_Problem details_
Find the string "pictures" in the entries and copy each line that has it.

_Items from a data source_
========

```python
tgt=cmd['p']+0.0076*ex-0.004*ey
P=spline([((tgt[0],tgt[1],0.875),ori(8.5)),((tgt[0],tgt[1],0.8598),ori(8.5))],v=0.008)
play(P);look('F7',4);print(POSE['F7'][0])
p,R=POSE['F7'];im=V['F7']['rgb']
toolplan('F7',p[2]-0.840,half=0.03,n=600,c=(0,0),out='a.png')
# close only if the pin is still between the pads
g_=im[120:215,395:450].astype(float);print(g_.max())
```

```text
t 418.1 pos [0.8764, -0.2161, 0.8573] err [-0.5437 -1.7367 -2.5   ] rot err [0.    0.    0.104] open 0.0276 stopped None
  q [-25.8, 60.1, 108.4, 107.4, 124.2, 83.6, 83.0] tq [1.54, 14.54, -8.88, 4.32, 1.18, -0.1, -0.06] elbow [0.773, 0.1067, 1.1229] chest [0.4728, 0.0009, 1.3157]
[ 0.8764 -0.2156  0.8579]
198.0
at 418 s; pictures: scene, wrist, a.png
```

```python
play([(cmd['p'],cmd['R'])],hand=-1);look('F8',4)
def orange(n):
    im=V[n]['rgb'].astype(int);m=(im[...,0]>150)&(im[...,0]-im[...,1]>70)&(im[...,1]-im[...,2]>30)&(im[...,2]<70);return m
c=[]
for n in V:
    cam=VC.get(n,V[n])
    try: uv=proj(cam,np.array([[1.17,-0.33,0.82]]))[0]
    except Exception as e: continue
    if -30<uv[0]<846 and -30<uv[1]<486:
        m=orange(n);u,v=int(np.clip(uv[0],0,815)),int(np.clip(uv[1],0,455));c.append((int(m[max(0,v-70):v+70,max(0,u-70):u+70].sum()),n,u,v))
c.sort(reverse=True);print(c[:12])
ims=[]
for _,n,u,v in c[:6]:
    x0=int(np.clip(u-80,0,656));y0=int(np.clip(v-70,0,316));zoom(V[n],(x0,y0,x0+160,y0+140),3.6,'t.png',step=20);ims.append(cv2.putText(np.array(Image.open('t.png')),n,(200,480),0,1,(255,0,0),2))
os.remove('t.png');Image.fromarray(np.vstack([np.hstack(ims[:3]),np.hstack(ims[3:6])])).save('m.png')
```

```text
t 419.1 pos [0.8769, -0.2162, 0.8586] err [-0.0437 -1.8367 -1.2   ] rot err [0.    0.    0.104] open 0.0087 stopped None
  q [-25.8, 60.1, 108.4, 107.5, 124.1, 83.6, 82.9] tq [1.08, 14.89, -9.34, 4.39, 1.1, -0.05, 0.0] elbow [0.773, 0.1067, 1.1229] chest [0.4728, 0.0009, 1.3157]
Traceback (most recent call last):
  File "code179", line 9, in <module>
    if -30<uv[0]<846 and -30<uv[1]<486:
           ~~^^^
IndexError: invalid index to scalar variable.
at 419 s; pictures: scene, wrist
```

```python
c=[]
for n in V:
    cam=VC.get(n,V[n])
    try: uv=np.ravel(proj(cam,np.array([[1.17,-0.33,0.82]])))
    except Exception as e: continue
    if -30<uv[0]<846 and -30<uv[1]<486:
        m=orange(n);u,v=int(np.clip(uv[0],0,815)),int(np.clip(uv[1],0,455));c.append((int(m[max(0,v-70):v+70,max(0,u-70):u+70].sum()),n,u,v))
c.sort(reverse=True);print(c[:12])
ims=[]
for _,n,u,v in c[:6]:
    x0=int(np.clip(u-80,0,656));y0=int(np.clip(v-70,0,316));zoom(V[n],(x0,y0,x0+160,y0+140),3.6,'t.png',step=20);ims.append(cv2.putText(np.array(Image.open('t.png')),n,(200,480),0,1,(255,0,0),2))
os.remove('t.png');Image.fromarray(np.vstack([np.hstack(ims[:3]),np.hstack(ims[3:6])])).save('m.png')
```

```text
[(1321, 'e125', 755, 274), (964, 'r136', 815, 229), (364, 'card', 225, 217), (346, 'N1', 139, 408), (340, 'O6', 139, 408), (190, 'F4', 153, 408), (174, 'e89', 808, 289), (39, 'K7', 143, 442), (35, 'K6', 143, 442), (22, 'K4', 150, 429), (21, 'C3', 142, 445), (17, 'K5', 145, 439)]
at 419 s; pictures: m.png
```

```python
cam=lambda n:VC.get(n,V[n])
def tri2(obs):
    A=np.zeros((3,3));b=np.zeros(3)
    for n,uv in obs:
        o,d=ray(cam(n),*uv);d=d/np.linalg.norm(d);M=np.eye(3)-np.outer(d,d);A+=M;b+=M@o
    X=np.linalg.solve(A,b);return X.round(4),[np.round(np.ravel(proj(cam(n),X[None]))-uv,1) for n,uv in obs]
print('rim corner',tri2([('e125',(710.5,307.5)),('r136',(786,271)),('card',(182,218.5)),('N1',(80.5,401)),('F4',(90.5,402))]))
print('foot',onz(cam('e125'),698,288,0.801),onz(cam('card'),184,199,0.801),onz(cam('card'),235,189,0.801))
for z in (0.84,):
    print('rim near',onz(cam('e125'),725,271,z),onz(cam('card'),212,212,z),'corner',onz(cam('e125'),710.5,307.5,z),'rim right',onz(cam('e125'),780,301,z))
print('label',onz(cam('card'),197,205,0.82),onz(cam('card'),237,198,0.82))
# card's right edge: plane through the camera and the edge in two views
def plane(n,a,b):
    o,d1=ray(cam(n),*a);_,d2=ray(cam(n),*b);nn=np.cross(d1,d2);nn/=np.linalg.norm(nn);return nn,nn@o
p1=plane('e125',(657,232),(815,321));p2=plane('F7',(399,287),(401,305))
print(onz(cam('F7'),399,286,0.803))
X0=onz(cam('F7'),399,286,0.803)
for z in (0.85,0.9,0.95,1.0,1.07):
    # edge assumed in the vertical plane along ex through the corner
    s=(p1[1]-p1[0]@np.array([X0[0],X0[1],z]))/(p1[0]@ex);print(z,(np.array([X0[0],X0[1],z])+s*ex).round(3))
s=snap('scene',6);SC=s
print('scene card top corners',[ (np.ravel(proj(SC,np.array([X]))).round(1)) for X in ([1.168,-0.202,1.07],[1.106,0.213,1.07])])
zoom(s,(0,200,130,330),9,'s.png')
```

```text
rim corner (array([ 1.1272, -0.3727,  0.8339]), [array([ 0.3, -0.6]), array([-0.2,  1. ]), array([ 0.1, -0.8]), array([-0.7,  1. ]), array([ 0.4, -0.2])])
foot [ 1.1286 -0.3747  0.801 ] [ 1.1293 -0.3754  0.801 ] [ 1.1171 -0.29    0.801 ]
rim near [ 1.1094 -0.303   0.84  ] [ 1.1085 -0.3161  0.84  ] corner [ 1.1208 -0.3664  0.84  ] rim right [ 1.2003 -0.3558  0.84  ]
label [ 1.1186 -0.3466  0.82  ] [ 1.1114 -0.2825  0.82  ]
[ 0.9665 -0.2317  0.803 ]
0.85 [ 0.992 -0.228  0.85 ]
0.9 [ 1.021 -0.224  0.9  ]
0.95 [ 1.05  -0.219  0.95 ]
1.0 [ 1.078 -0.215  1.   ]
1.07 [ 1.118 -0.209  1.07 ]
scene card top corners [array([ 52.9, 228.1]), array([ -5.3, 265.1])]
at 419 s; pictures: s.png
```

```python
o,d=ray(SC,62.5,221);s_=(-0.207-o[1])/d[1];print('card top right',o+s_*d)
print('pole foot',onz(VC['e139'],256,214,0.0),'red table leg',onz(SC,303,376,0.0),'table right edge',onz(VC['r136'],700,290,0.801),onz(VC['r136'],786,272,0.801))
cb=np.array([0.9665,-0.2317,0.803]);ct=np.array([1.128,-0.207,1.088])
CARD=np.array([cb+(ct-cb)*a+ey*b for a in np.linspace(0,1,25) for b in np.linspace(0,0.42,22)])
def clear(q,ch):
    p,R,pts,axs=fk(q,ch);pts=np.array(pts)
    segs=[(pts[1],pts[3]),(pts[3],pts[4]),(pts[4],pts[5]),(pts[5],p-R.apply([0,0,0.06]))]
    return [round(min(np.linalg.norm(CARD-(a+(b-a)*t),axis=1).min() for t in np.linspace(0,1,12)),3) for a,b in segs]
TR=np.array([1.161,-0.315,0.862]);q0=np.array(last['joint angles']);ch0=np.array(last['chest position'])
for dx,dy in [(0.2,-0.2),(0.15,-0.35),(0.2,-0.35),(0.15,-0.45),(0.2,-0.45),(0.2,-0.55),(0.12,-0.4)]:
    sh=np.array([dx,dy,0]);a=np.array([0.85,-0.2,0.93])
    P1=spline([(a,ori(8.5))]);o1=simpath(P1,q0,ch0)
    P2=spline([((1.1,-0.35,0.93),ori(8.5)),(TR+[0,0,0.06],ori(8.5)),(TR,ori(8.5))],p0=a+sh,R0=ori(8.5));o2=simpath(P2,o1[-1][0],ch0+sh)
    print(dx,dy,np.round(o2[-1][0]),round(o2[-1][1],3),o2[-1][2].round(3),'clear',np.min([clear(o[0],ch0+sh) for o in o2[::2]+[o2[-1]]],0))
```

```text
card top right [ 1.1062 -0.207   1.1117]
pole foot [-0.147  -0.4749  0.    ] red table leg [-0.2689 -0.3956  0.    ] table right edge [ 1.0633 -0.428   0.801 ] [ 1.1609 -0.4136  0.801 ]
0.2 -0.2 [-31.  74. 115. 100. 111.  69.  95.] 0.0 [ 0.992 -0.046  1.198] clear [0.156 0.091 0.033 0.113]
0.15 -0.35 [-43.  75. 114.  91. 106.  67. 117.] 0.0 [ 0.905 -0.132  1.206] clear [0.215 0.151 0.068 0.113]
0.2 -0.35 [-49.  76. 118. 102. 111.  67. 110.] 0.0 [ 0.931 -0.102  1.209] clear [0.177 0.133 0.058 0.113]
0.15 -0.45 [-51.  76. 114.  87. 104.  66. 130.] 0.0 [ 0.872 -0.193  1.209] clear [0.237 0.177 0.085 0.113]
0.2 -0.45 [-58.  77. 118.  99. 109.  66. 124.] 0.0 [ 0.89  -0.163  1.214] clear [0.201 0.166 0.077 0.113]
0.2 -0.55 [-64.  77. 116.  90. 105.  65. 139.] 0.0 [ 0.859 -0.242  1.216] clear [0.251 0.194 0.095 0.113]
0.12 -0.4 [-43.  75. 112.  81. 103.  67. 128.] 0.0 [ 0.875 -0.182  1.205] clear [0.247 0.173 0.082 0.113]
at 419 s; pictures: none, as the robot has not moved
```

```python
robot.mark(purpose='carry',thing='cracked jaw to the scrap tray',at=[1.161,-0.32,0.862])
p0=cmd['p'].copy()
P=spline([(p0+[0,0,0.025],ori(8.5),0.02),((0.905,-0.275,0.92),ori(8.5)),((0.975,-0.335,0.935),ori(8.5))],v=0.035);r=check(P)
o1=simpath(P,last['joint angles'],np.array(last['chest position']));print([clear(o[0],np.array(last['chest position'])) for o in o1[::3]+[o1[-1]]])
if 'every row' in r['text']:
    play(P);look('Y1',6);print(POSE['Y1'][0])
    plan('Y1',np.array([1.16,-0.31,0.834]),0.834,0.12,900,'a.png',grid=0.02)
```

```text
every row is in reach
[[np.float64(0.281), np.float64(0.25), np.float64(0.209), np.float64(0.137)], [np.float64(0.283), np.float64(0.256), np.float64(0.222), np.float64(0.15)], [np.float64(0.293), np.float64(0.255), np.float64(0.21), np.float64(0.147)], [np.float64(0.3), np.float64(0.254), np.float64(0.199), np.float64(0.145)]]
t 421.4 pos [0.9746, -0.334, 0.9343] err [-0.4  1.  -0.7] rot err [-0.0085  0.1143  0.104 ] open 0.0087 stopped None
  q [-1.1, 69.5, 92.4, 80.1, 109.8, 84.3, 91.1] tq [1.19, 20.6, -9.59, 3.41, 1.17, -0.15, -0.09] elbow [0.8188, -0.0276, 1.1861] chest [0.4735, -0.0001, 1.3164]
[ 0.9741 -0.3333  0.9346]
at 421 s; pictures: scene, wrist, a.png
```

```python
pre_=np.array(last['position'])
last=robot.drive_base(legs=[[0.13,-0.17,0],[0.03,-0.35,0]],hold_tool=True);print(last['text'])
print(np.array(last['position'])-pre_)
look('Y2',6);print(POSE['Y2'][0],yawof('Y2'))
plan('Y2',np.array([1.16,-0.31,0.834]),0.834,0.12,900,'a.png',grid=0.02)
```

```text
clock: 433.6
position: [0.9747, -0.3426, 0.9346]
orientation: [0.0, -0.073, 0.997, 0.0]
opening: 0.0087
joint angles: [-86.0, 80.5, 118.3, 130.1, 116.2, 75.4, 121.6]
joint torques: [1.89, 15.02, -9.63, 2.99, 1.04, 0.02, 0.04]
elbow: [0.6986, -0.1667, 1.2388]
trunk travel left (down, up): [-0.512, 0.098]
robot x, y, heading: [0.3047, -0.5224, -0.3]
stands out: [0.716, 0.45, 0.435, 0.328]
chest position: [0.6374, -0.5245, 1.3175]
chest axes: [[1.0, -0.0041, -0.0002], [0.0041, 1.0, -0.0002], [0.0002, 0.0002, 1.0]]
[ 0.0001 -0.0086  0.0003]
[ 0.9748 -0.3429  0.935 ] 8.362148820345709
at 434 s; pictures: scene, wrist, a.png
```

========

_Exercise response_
at 418 s; pictures: scene, wrist, a.png
at 419 s; pictures: scene, wrist
at 419 s; pictures: m.png
at 419 s; pictures: s.png
at 419 s; pictures: none, as the robot has not moved
at 421 s; pictures: scene, wrist, a.png
at 434 s; pictures: scene, wrist, a.png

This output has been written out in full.